Eyes!

Visible light makes up a small fraction of the electromagnetic spectrum. In human vision, light enters the eye through the cornea, a transparent structure that helps the eye to focus. The iris controls the amount of light that enters the eye. The iris functions much like the shutter on a camera. The iris changes size in order to change the size of it's opening, called the pupil, which lets light into the back of the eye. The lens's function is to focus the incomming light onto the retina, which is the photoreceptive portion of the eye. The retina contains specialized cells called rods and cones.

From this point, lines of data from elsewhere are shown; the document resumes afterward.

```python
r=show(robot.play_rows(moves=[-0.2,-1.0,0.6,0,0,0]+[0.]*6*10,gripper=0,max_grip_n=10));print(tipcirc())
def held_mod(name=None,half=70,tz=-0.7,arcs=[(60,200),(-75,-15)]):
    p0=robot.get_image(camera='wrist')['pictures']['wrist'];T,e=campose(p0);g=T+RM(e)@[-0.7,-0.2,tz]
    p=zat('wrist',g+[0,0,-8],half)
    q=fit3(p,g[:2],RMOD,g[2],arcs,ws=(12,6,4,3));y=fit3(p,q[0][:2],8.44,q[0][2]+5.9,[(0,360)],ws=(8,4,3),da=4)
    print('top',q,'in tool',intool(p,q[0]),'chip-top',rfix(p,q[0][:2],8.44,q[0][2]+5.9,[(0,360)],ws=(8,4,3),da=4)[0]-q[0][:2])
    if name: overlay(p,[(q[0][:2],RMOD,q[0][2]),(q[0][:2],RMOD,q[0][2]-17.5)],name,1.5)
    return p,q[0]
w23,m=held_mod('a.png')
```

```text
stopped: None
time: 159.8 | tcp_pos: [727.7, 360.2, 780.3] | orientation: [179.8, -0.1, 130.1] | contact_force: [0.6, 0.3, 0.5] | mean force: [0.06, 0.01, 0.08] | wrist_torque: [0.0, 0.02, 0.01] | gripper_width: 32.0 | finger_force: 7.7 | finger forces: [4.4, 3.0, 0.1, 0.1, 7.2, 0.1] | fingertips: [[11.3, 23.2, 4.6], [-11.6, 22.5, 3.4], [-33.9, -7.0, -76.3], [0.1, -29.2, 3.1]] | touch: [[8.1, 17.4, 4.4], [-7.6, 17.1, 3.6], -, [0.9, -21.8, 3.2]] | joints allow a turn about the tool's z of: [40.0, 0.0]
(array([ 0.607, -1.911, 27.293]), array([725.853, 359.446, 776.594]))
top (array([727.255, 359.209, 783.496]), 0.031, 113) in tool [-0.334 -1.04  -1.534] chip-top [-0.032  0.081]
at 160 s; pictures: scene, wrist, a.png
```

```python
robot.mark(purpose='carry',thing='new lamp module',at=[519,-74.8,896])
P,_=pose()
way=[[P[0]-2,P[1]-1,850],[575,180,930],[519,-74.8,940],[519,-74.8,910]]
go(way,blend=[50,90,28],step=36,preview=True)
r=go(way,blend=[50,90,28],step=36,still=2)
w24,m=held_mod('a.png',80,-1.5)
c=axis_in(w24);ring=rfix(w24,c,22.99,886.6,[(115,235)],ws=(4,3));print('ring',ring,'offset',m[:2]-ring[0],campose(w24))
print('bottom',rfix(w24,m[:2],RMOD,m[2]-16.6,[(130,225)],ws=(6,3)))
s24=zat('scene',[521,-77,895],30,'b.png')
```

In the rods and cones, light is transformed into neural energy. Attached to the rods and cones are the bipolar cells. These cells provide synaptic connections to the rods and cones. The bipolar cells connect to the ganglion cells. The ganglion cells form the optic nerve, which leads to the occipital lobe of the brain. The occipital lobe is located in the back of your head, and interprets the impulses from the optic nerves. The occipital lobe contains cells that are specialized in the detection of light patterns. Simple cells respond to a singular line of light. Complex cells respond to a bar of light that is moving is a specific direction. Hypercomplex cells respond to a moving bar of light that is a particular length. And feature detectors respond to specific stimulus patterns.

There is an area on the retina called the blind spot where there aren't any receptors. This is where the optic nerve exits the eye. By looking at the picture below, (not to close though) you can demonstrate the blind spot. Close your left eye, and stare at the cross with your right eye. Now slowly move toward the screen. The airplane should disappear. By moving closer, though, it should reappear.

Color Vision

The color that an object appears to the eye is due to the object's wavelength. Violet has a wavelength of about 400 nanometers. Red is about 650 nanometers. The wavelength of light corresponds to it's hue. Brightness and saturation also change the appearence of color objects. Brightness is the intensity of the light. Saturation refers to the complexity of the light, namely how many different wavelengths appear.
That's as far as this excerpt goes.